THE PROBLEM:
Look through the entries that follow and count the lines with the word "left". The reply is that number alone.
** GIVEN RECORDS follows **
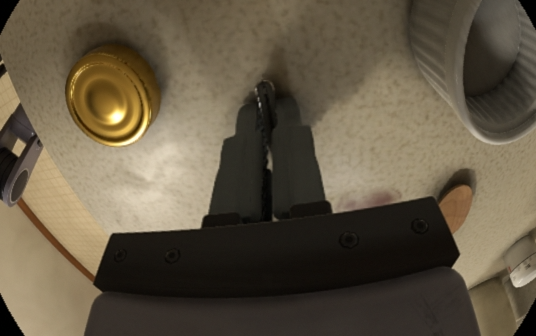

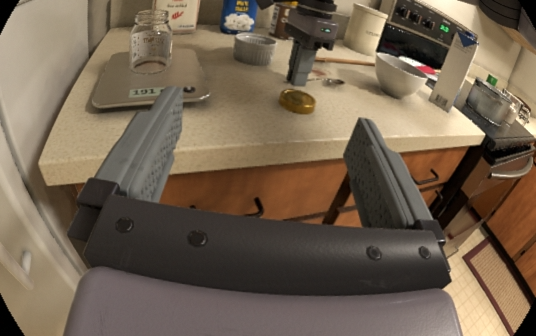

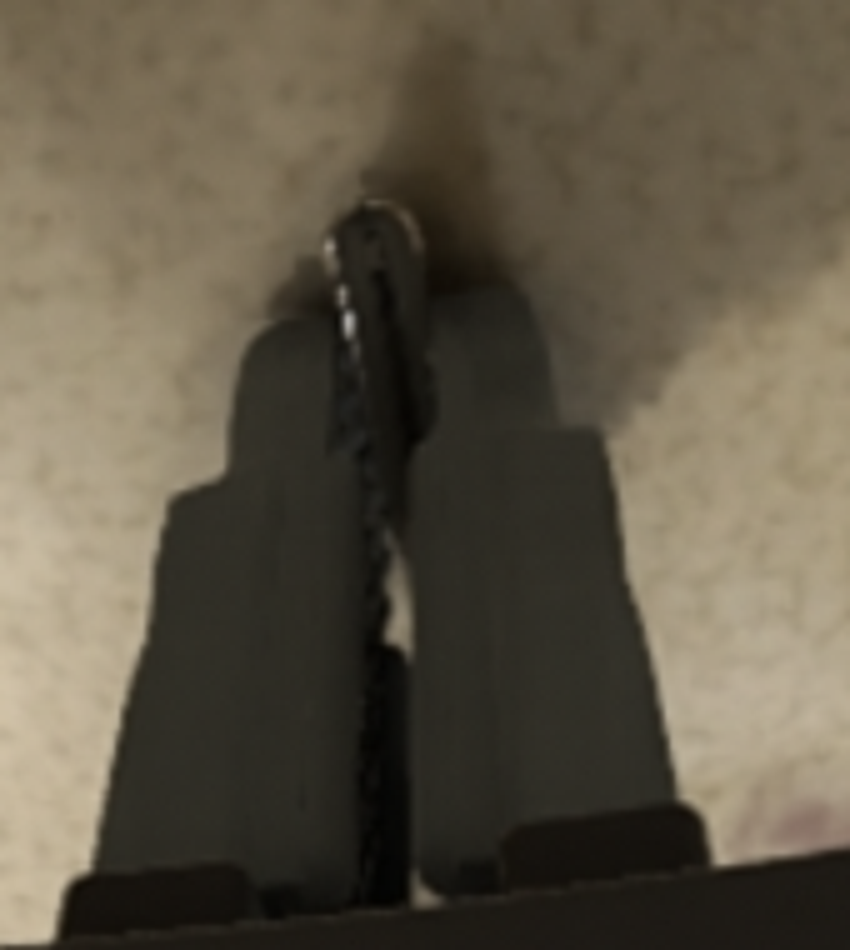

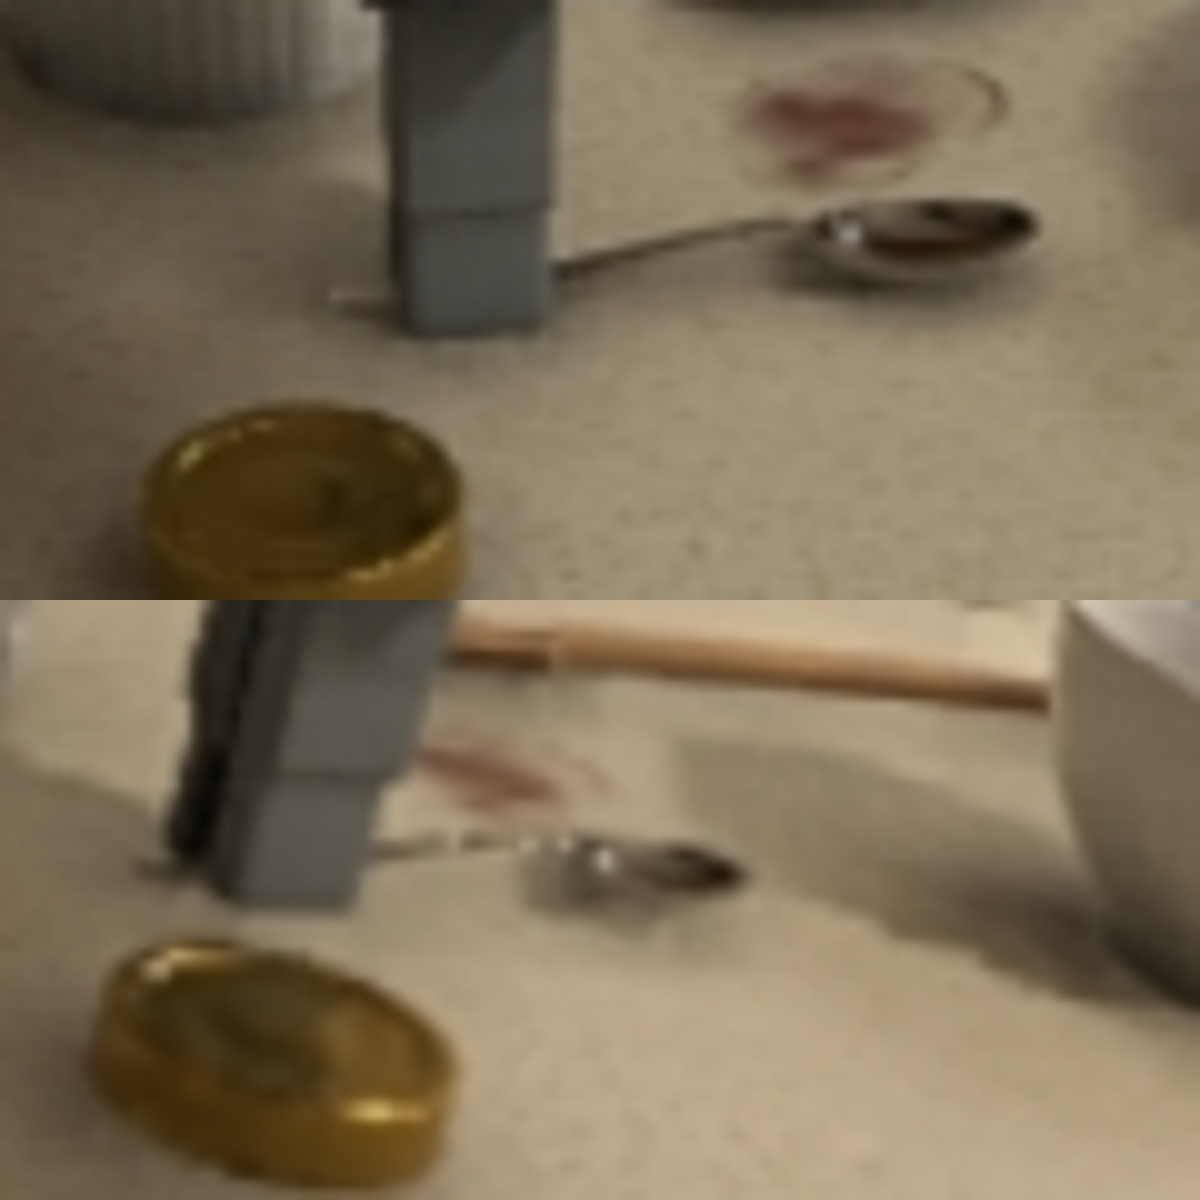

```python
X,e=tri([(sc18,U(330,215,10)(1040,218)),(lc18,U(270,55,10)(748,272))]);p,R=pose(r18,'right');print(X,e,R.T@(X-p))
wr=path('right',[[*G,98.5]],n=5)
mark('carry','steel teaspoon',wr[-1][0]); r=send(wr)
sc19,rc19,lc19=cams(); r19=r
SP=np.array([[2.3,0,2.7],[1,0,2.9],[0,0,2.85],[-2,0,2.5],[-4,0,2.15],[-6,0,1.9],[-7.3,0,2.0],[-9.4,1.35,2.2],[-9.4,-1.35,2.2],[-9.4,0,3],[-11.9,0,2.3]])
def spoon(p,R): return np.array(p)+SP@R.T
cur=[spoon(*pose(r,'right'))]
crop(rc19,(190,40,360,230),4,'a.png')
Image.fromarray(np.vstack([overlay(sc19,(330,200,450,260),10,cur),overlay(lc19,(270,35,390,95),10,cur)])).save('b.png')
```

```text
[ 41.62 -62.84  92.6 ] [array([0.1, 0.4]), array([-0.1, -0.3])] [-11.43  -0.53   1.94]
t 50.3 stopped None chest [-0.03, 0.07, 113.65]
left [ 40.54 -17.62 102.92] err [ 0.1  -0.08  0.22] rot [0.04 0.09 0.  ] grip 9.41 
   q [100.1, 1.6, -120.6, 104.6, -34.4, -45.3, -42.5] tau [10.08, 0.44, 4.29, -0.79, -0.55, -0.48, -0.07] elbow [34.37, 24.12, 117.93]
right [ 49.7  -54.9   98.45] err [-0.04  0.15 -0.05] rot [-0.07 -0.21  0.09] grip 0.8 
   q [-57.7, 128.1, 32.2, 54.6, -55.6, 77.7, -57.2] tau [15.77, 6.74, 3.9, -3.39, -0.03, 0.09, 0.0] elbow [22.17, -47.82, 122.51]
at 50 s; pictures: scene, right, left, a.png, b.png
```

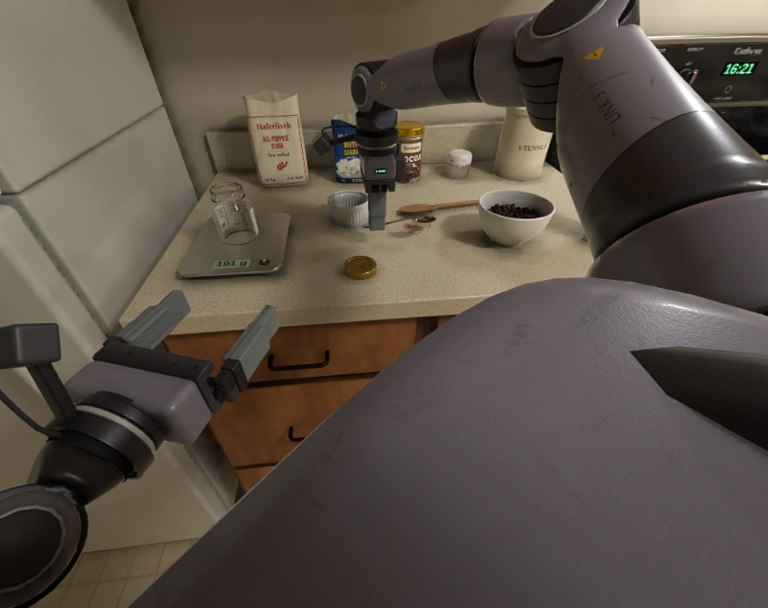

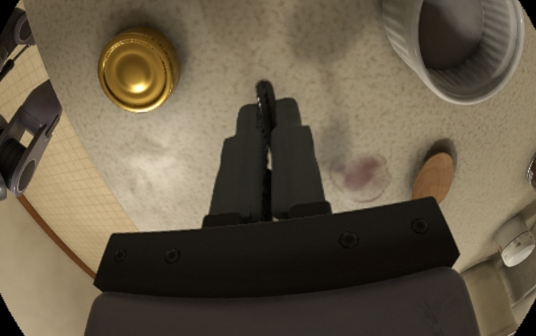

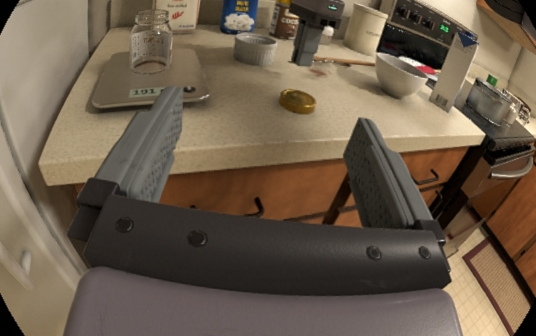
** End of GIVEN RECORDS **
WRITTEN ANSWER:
2